A parliament with a purpose

European Parliament building in Brussels

European Alternatives is circulating a petition calling upon the European Parliament to try to attach conditions to its approval of the members of the next European Commission. (You can read the petition here.) The EP is currently scrutinising the appointments that have been made, giving the lie to the notion that the Commission is run by faceless placemen.

The three conditions suggested by European Alternatives are as follows:

1. A Parliament that takes real decisions
If the European Parliament proposes a legislative measure, the European Commission should come up with a legislative proposal within a year. This means that the Parliament can effectively make European laws on behalf of the citizens it democratically represents.

2. A foreign policy responsible to the citizens
Members of the European Parliament should take an active part in the negotiation of all international agreements of the European Union. This means European citizens can finally have a say over the foreign policy of the European Union.

3. International representatives agreed by the citizens
Nominations for the key posts of the EU External Action Service should be approved by the Parliament after facing a hearing.
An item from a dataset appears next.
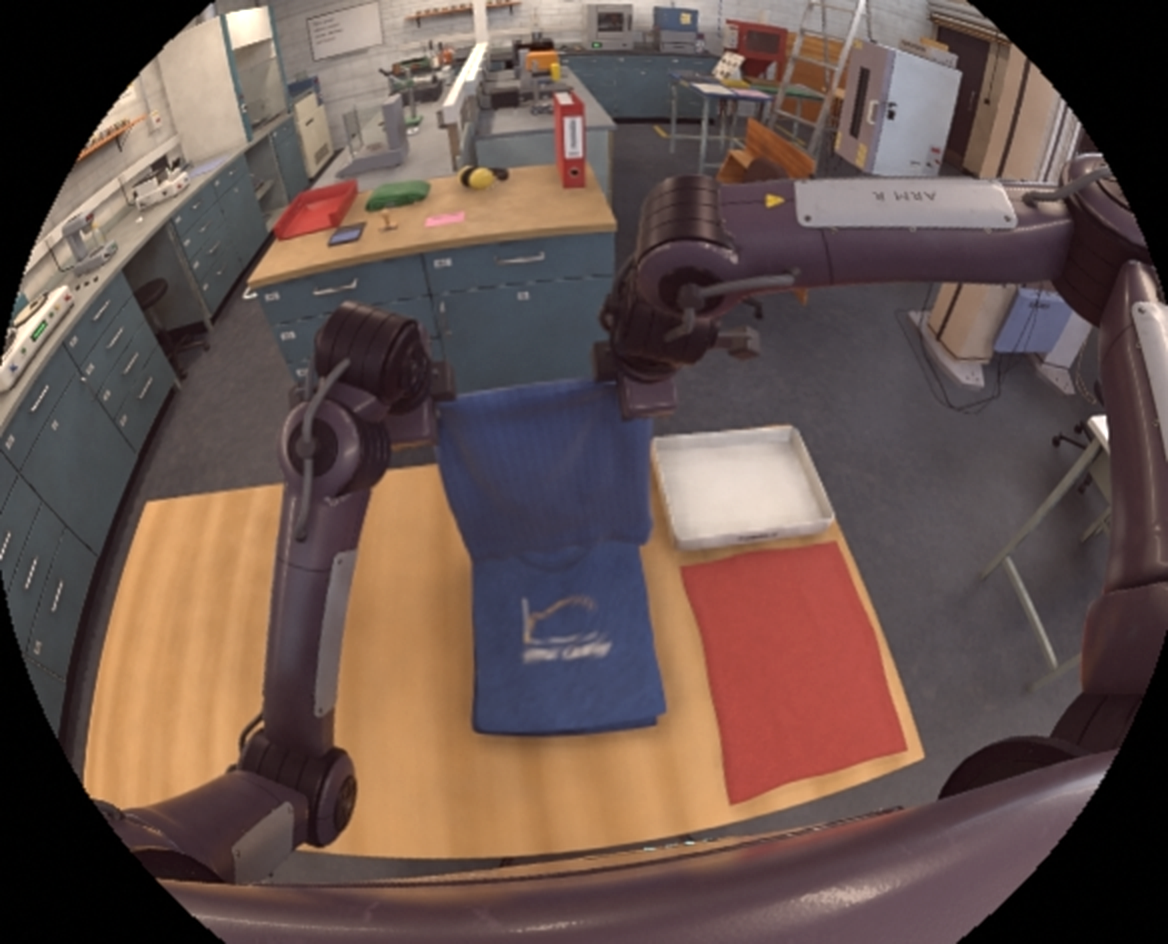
If these people are meant to represent EU citizens abroad, they must have the approval of the citizens’ representatives.

Taking these in reverse order, it makes sense for senior officials within the EU to face the European Parliament before taking up their posts. One of the most damaging criticisms of the EU is that it is run by unelected bureaucrats (although an elected bureaucrat is a contradiction in terms) and the central role of the European Parliament needs to be restated.

I am not quite sure how the second point would work in practice. Introducing more disparate voices into the process would probably weaken the EU’s influence in negotiations – this is one of the reasons for trying to have a common European foreign policy in the first place – and the Lisbon treaty requires in any case that “The High Representative of the Union for Foreign Affairs and Security Policy shall regularly consult the European Parliament on the main aspects and the basic choices of the common foreign and security policy and the common security and defence policy and inform it of how those policies evolve. He shall ensure that the views of the European Parliament are duly taken into consideration.”
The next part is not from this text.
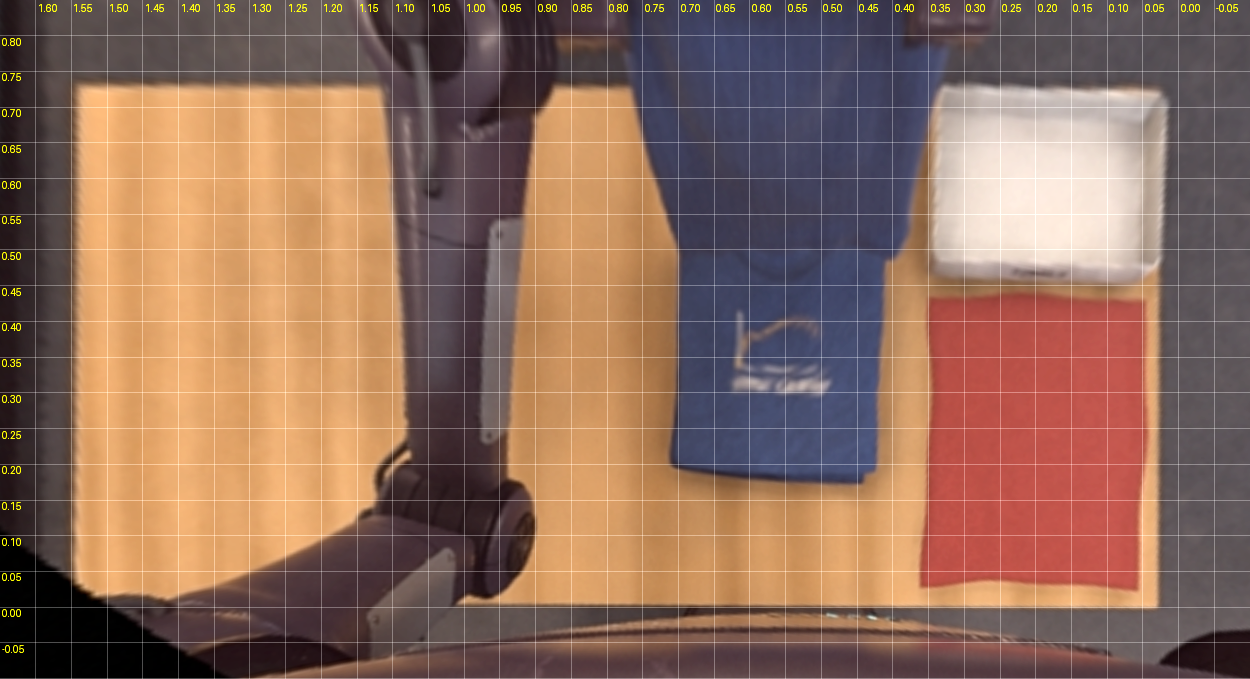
The first proposal is the best one. The European Commission may have the monopoly on the right to propose legislation but that does not mean that it has, or should have, the monopoly on ideas. The exclusive right that it has to propose legislation is sometimes taken as an expression of a bureaucratic approach but it is not, of course. In most member states, legislation starts life as a proposal from the government; the opportunity for individual backbenchers to propose new laws is actually rather rare. Ensuring that all legislation emanates from the Commission ensures that there is some coherence and consistency in the legislative life of the Union.

However, it is a central part of the federalist vision that the legislative process within the EU should become ever more political. Giving the EP the right to call for a legislative proposal would enable the political parties contesting the elections every five years even more scope to present to the voters choices about the future political direction of the EU. It is not so much the parliament that would be enabled to take “real decisions” (I think it does within the current system) but the citizens. And in their hands, surely, is where the “real decisions” belong.